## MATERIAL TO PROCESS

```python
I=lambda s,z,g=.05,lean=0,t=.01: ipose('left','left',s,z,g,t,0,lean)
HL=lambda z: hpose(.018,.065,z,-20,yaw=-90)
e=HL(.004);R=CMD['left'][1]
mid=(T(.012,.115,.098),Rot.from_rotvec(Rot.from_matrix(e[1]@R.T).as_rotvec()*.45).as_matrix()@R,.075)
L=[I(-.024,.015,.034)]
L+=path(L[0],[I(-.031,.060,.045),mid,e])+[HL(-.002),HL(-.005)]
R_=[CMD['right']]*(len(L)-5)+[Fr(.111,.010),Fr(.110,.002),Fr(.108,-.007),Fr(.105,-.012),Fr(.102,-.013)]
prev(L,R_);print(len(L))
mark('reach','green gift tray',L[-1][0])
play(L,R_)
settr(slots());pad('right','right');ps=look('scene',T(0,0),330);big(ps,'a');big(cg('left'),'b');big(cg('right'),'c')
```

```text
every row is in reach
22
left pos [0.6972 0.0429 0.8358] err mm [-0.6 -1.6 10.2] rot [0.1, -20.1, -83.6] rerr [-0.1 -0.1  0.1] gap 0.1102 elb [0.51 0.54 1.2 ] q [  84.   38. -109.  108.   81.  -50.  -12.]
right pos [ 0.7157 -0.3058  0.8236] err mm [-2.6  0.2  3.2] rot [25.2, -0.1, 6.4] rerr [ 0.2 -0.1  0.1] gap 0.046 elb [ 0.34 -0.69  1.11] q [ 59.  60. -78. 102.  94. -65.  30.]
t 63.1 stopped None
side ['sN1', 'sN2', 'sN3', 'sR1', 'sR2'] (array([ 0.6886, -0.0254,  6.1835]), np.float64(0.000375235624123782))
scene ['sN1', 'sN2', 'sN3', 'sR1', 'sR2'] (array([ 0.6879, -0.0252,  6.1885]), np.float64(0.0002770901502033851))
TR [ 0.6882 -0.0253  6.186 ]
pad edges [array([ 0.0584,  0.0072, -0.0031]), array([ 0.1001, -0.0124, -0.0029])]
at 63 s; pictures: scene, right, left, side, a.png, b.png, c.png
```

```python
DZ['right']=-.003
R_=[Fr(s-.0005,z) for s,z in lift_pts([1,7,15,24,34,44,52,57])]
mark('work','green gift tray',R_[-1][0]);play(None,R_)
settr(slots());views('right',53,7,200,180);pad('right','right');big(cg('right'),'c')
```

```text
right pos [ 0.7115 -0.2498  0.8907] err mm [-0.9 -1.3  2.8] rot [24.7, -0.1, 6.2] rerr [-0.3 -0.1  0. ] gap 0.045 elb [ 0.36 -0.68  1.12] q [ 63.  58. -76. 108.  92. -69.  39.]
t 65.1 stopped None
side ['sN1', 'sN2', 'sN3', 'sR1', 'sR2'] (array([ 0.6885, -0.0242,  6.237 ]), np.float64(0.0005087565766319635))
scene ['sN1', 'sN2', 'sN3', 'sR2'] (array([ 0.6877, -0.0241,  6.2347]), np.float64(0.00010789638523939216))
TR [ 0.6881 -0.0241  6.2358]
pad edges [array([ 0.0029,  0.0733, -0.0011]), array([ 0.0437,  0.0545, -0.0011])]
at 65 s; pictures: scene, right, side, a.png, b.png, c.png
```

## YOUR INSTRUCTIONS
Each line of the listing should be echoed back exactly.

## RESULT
```python
I=lambda s,z,g=.05,lean=0,t=.01: ipose('left','left',s,z,g,t,0,lean)
HL=lambda z: hpose(.018,.065,z,-20,yaw=-90)
e=HL(.004);R=CMD['left'][1]
mid=(T(.012,.115,.098),Rot.from_rotvec(Rot.from_matrix(e[1]@R.T).as_rotvec()*.45).as_matrix()@R,.075)
L=[I(-.024,.015,.034)]
L+=path(L[0],[I(-.031,.060,.045),mid,e])+[HL(-.002),HL(-.005)]
R_=[CMD['right']]*(len(L)-5)+[Fr(.111,.010),Fr(.110,.002),Fr(.108,-.007),Fr(.105,-.012),Fr(.102,-.013)]
prev(L,R_);print(len(L))
mark('reach','green gift tray',L[-1][0])
play(L,R_)
settr(slots());pad('right','right');ps=look('scene',T(0,0),330);big(ps,'a');big(cg('left'),'b');big(cg('right'),'c')
```

```text
every row is in reach
22
left pos [0.6972 0.0429 0.8358] err mm [-0.6 -1.6 10.2] rot [0.1, -20.1, -83.6] rerr [-0.1 -0.1  0.1] gap 0.1102 elb [0.51 0.54 1.2 ] q [  84.   38. -109.  108.   81.  -50.  -12.]
right pos [ 0.7157 -0.3058  0.8236] err mm [-2.6  0.2  3.2] rot [25.2, -0.1, 6.4] rerr [ 0.2 -0.1  0.1] gap 0.046 elb [ 0.34 -0.69  1.11] q [ 59.  60. -78. 102.  94. -65.  30.]
t 63.1 stopped None
side ['sN1', 'sN2', 'sN3', 'sR1', 'sR2'] (array([ 0.6886, -0.0254,  6.1835]), np.float64(0.000375235624123782))
scene ['sN1', 'sN2', 'sN3', 'sR1', 'sR2'] (array([ 0.6879, -0.0252,  6.1885]), np.float64(0.0002770901502033851))
TR [ 0.6882 -0.0253  6.186 ]
pad edges [array([ 0.0584,  0.0072, -0.0031]), array([ 0.1001, -0.0124, -0.0029])]
at 63 s; pictures: scene, right, left, side, a.png, b.png, c.png
```

```python
DZ['right']=-.003
R_=[Fr(s-.0005,z) for s,z in lift_pts([1,7,15,24,34,44,52,57])]
mark('work','green gift tray',R_[-1][0]);play(None,R_)
settr(slots());views('right',53,7,200,180);pad('right','right');big(cg('right'),'c')
```

```text
right pos [ 0.7115 -0.2498  0.8907] err mm [-0.9 -1.3  2.8] rot [24.7, -0.1, 6.2] rerr [-0.3 -0.1  0. ] gap 0.045 elb [ 0.36 -0.68  1.12] q [ 63.  58. -76. 108.  92. -69.  39.]
t 65.1 stopped None
side ['sN1', 'sN2', 'sN3', 'sR1', 'sR2'] (array([ 0.6885, -0.0242,  6.237 ]), np.float64(0.0005087565766319635))
scene ['sN1', 'sN2', 'sN3', 'sR2'] (array([ 0.6877, -0.0241,  6.2347]), np.float64(0.00010789638523939216))
TR [ 0.6881 -0.0241  6.2358]
pad edges [array([ 0.0029,  0.0733, -0.0011]), array([ 0.0437,  0.0545, -0.0011])]
at 65 s; pictures: scene, right, side, a.png, b.png, c.png
```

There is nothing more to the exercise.